Carta para minha netinha! (2)

Cartas para minha netinha! (2)

Valentina,

Eu sei que você chega para o Natal. Eu sei. Mas, não aguento esperar, vou contar hoje mesmo. Você não vai acreditar. A Perdida está gostando perdidamente de duas Anas. A Aninha e a Ana Elise. Aninha é a filha da Cida, nossa vizinha de fazenda. Quando ela chega a Perdida fica todo serelepe, pula no colo dela, deita, vira as perninhas para cima, deixando ela coçar, tirar carrapatos... sua outra paixão, é pior. Está morando lá na fazenda. A Perdida fica o dia inteirinho andando atrás dela, pulando nela, encostando nela. A Ana Elise é uma menininha bonitinha, clarinha igual a você, só que tem o cabelinho loirinho cacheado. Um dia, se a mãe dela deixar, tiro uma fotografia e mando para você conhecer. Acho que ela tem uns quatro anos. Ela não vai para a escola. Você vai porque você mora na cidade grande e sua mãe trabalha fora. A mãe dela mora na fazenda e trabalha na fazenda, então a Ana Elise pode ficar com ela, enquanto é pequena. A sua mãe fica com você nos fins de semana, de noite, nas férias e nos dias em que não trabalha!
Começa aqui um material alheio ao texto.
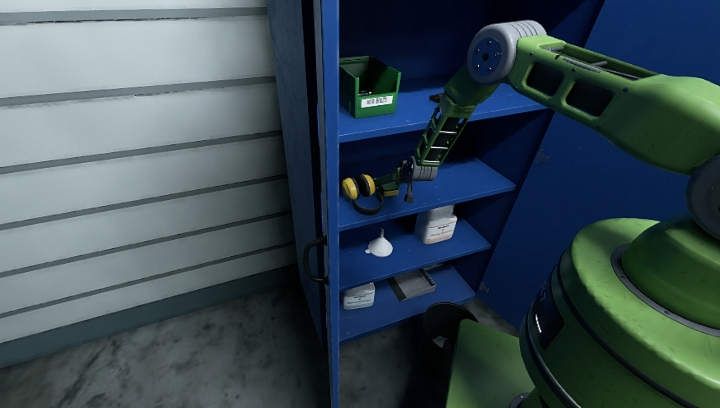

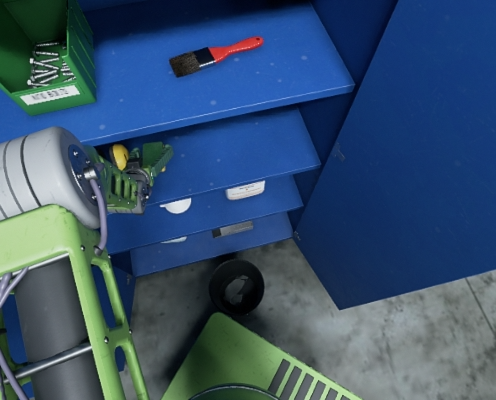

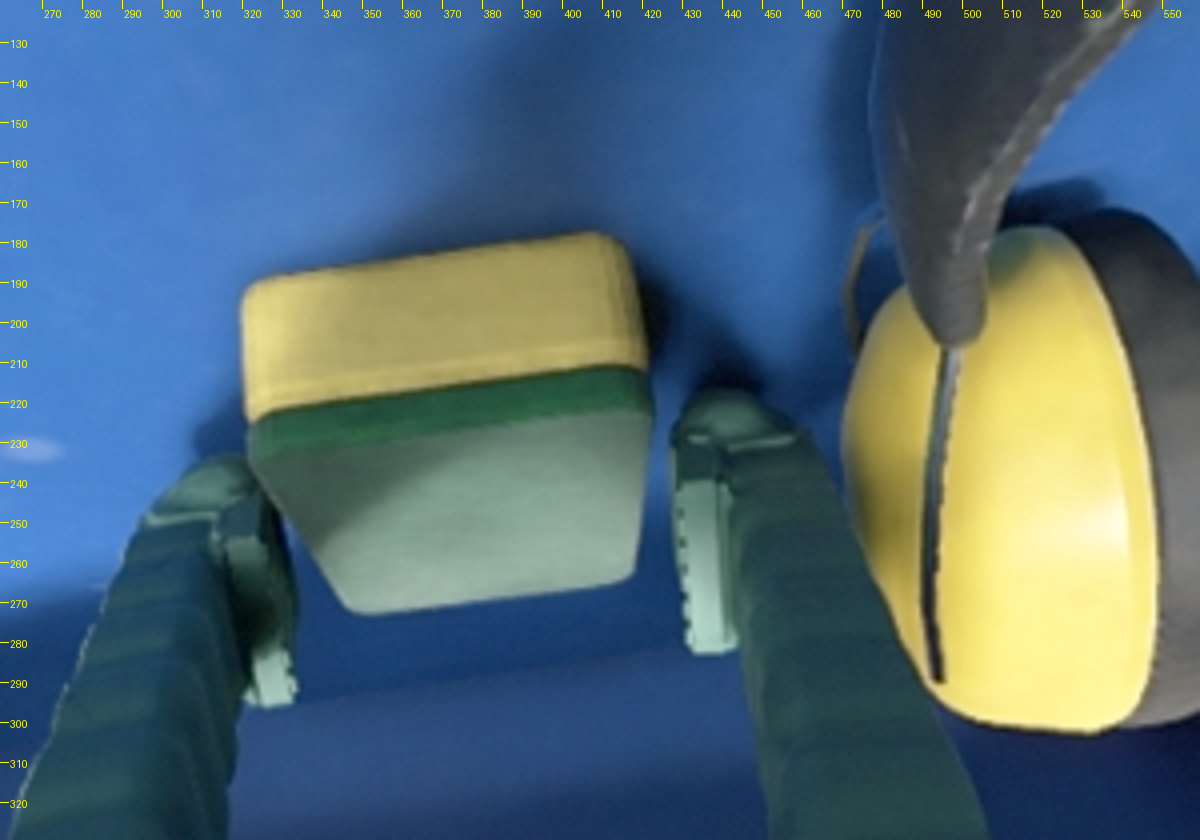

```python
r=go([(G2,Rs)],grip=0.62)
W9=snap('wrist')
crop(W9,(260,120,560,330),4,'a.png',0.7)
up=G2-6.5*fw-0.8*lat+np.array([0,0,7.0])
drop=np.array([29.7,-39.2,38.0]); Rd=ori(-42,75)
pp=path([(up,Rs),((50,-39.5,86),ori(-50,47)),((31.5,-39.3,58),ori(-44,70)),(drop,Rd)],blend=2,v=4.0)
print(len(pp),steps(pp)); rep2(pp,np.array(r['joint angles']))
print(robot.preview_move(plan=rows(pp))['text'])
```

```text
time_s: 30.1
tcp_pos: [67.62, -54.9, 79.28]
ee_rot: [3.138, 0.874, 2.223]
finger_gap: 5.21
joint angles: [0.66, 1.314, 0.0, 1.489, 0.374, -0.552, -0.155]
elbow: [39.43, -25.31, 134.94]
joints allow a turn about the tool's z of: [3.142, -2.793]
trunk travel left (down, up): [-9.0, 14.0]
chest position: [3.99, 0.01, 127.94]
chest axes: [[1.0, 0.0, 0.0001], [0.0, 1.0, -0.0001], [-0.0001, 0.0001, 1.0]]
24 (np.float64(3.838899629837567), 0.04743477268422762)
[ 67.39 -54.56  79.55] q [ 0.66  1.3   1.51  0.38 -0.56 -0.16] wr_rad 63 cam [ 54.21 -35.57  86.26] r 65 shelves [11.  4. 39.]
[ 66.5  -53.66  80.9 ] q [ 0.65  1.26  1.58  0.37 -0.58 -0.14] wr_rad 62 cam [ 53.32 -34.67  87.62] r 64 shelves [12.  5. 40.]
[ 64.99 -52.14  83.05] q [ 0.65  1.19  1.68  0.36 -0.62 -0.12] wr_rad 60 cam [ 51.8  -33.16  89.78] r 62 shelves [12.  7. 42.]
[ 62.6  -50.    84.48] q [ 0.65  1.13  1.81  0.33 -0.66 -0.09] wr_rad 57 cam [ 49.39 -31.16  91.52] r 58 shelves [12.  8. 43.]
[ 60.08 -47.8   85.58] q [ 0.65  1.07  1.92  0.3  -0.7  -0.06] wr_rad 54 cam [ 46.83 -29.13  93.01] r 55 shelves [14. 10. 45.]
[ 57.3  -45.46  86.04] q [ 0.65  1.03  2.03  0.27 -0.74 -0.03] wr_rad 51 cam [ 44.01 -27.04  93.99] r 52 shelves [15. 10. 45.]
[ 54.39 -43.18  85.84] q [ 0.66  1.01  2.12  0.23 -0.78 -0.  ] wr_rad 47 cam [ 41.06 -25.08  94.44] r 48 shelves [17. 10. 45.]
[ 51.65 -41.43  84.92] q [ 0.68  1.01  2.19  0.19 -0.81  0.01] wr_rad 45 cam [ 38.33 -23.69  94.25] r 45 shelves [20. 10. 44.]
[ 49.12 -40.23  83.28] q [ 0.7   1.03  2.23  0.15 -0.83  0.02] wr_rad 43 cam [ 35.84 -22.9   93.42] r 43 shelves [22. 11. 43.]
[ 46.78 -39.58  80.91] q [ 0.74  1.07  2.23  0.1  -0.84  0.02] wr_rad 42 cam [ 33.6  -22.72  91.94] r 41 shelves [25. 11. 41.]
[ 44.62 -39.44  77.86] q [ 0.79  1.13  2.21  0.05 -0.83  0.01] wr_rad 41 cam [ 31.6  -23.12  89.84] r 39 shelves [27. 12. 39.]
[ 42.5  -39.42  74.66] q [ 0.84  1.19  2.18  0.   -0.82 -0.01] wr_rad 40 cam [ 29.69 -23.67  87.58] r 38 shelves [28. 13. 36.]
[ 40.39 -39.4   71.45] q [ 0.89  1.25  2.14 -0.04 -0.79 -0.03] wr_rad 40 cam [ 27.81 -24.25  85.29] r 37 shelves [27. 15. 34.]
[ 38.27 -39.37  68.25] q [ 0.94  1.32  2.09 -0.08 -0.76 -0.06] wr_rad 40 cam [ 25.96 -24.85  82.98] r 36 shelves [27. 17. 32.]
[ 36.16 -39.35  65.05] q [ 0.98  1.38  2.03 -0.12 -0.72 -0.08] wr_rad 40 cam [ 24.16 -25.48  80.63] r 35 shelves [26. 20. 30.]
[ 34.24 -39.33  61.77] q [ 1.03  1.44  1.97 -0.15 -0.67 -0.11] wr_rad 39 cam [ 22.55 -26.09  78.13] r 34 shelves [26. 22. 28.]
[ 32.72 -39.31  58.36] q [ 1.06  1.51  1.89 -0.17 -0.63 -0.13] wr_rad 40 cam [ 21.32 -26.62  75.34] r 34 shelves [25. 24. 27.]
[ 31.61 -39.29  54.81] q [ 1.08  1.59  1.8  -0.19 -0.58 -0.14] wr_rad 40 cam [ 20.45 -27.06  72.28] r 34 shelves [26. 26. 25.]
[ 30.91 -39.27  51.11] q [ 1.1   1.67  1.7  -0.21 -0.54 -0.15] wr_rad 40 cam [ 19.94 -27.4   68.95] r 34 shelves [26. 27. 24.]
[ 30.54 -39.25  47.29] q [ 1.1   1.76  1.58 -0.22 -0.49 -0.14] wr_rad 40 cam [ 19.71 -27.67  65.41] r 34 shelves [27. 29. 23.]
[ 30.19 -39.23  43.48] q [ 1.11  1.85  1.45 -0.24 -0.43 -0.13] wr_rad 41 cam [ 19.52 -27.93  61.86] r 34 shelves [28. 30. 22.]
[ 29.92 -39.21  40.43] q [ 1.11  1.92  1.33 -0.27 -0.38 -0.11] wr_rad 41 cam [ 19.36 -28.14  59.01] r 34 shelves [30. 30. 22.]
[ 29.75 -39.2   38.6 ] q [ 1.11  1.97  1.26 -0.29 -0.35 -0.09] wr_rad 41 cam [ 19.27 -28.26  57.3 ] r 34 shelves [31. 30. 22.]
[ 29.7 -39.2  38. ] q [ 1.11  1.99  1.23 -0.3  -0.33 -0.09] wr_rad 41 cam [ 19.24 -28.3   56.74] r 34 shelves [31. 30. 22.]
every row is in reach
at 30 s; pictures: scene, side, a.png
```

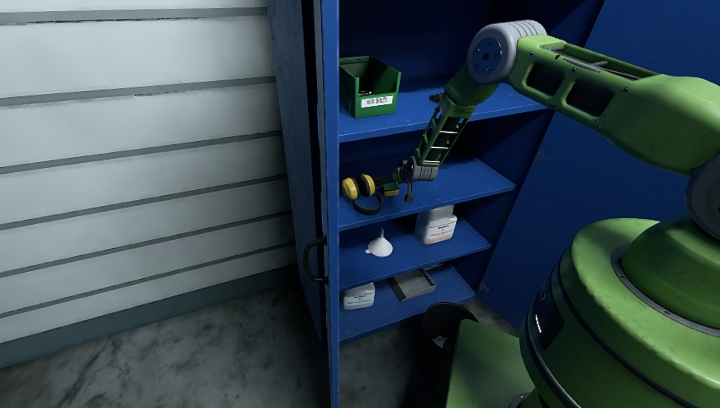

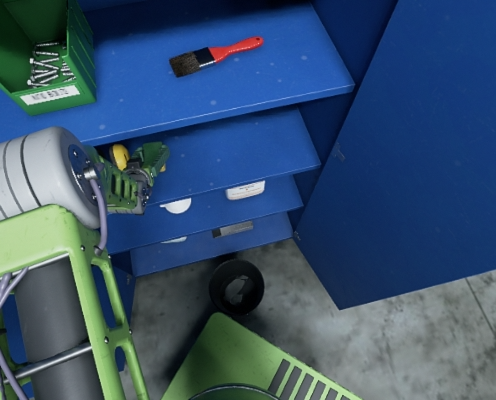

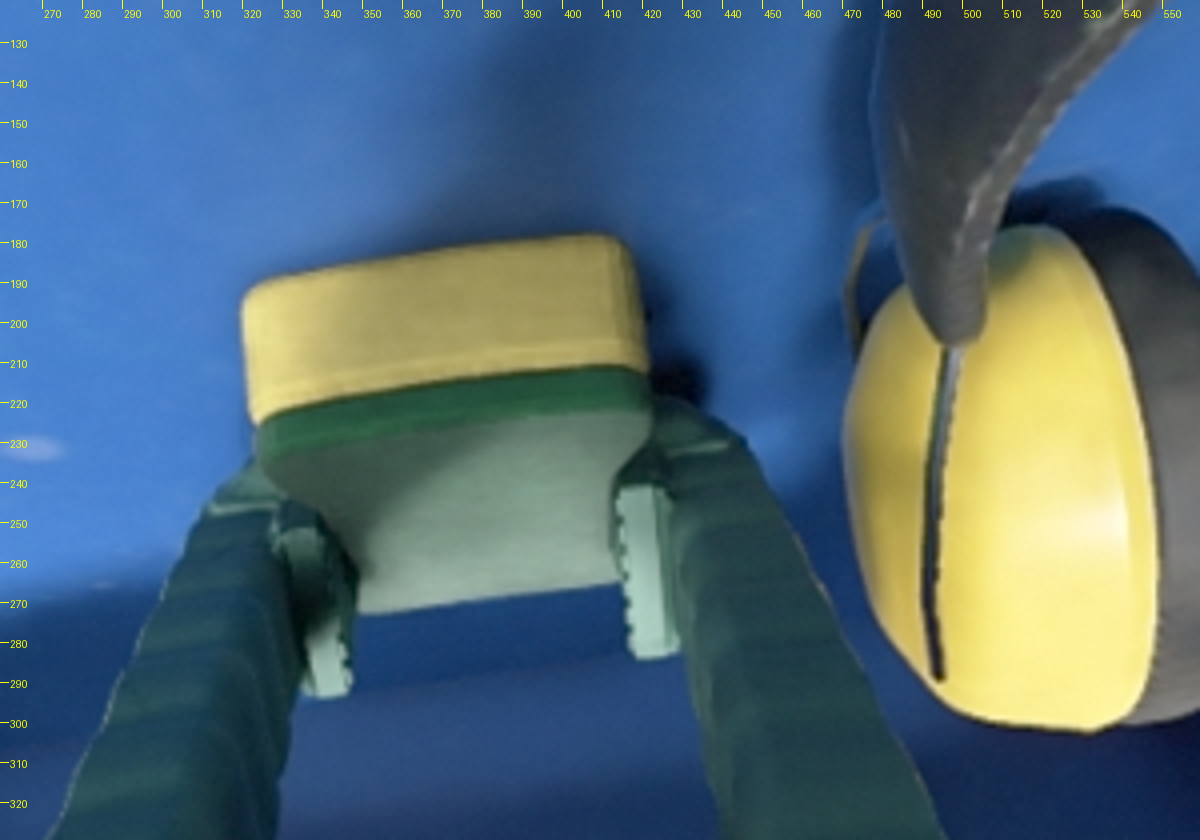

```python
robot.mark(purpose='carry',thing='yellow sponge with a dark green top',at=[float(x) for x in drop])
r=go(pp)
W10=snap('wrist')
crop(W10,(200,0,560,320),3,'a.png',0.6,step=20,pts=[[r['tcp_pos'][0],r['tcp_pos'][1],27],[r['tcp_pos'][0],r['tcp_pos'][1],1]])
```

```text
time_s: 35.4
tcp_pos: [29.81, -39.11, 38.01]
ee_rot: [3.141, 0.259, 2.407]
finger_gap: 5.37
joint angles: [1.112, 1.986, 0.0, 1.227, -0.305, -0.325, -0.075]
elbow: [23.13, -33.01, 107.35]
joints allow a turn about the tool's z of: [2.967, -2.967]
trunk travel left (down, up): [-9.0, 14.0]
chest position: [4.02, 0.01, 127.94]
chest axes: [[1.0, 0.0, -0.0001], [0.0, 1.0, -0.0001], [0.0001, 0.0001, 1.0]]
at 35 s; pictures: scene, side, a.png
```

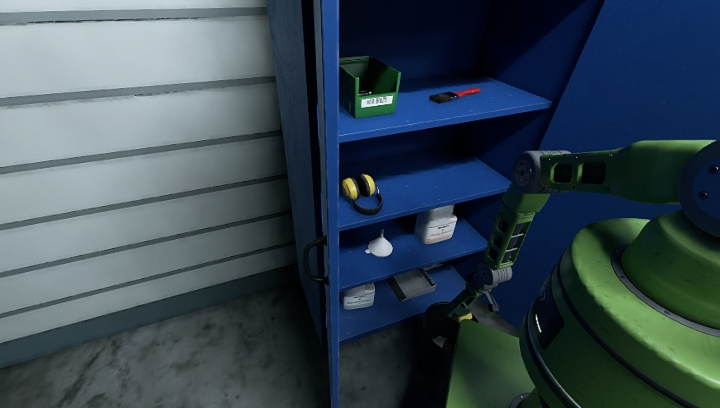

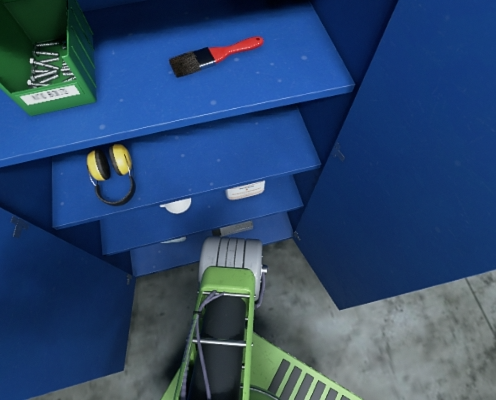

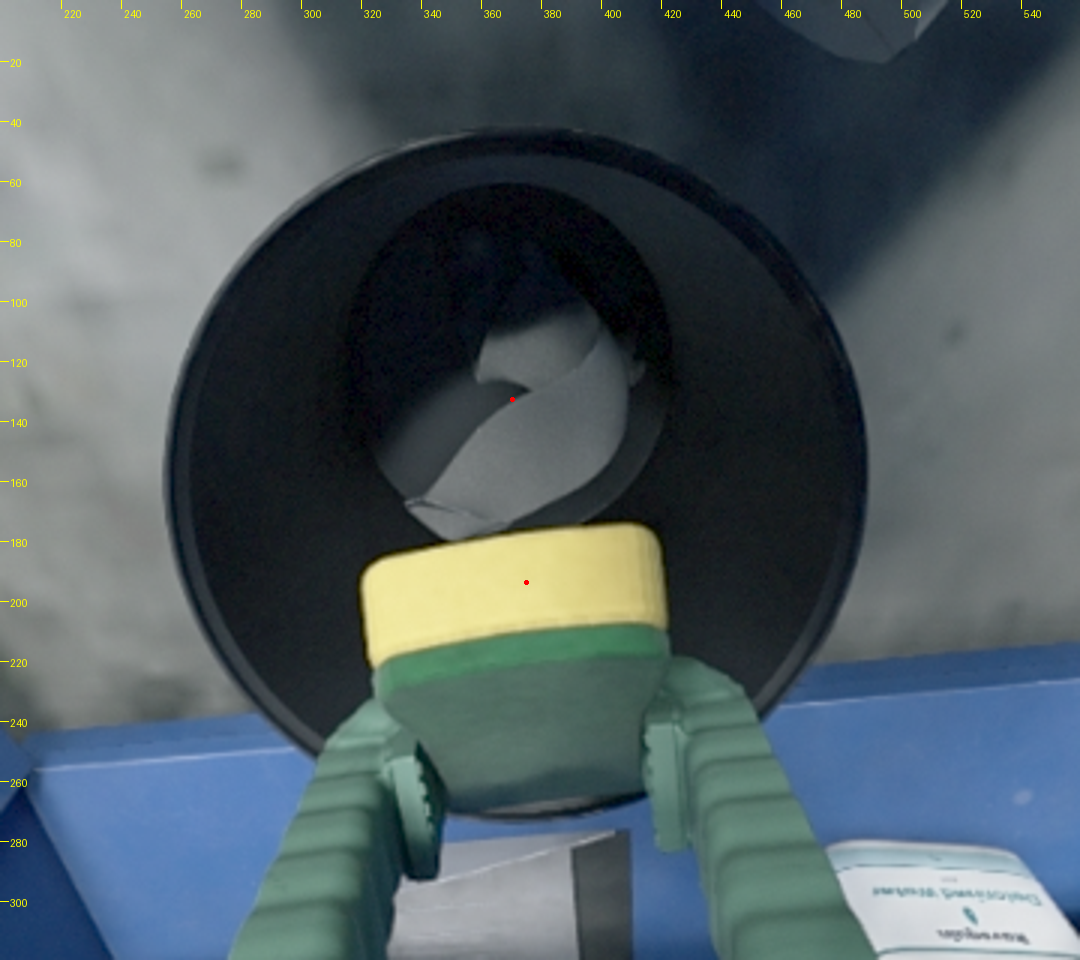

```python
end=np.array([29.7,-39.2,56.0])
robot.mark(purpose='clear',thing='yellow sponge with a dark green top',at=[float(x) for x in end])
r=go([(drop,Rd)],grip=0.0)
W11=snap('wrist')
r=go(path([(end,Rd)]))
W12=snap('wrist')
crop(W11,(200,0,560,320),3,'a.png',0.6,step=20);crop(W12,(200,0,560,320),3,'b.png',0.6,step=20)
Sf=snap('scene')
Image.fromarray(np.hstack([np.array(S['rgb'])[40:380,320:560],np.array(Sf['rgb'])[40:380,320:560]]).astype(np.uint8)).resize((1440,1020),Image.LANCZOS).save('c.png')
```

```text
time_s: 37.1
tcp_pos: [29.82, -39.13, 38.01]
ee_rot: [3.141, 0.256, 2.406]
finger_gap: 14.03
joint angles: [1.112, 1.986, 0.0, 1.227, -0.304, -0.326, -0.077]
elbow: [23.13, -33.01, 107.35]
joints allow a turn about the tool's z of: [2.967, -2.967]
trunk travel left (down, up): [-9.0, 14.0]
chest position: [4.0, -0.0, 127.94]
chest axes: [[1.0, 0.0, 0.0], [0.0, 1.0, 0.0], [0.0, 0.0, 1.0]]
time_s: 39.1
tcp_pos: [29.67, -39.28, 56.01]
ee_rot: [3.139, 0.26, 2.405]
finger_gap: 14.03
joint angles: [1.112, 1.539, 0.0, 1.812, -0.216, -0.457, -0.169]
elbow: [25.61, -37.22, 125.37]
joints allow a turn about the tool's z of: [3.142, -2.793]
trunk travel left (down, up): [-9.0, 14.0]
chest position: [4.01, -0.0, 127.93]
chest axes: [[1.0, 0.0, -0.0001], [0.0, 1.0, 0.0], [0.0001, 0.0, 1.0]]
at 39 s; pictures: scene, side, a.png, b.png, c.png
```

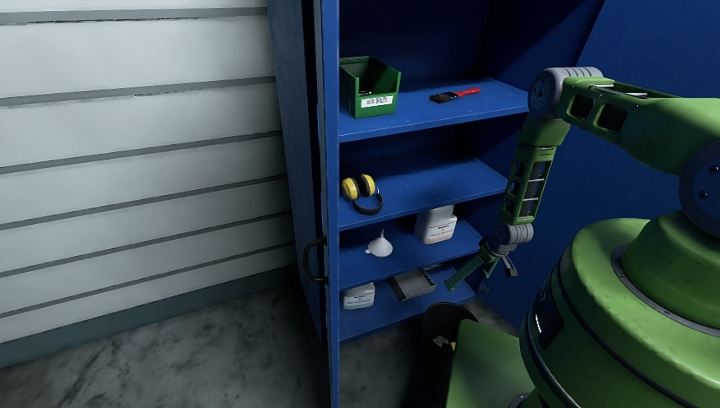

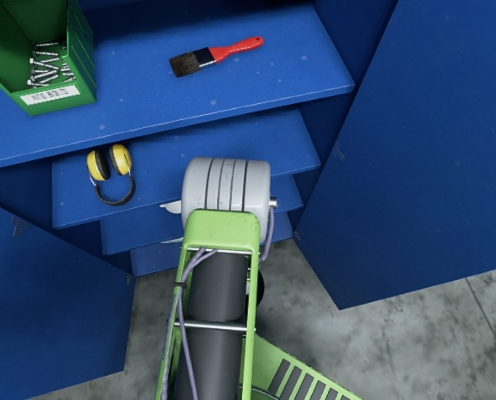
Valentina, estou muito triste. Meu amigo, e o mais triste, fiquei sabendo dois dias depois, ele tão sincero, companheiro, amigo, sabe lá porque, talvez para me poupar, não me comunicou, não me avisou, o meu amigo morreu... Valentina, estou muito triste! O Serapião morreu!

Ele era o homem mais valente que eu já conheci cara a cara, o mais forte, pegador de boi bravo à unha seca. Pescador, caçador, laçador e por aí afora. Na região do Arantes não havia quem rivalizasse com ele. Ele tinha um segredo. Um dia me contou. Imagina Valentina, ele tinha um medo parecido com o seu. Você, aos dois aninhos, tem medo de barulho forte: foguete, furadeira, martelete, meu amigo, homem valente, pegador de boi, tem pavor de sapo

Valentina, eu acho que a Ana Elise está me cativando. Hoje cedo, muito antes de receber a notícia que tanto me entristece, ao chegar na Fazenda, logo logo, ela, a Ana Elise, veio, agora parece que consigo entender a sua timidez, com a mãozinha fechada estendida para o meu lado, me entregando alguma coisa. A sua mãe me dava o bom dia e parecia também não compreender o gesto da filhinha. Eu estendi a mão aberta e recebi nela o presente, agora sei, o tesouro de Ana Elise. São duas moedas, uma de 10 e outra de 5 centavos...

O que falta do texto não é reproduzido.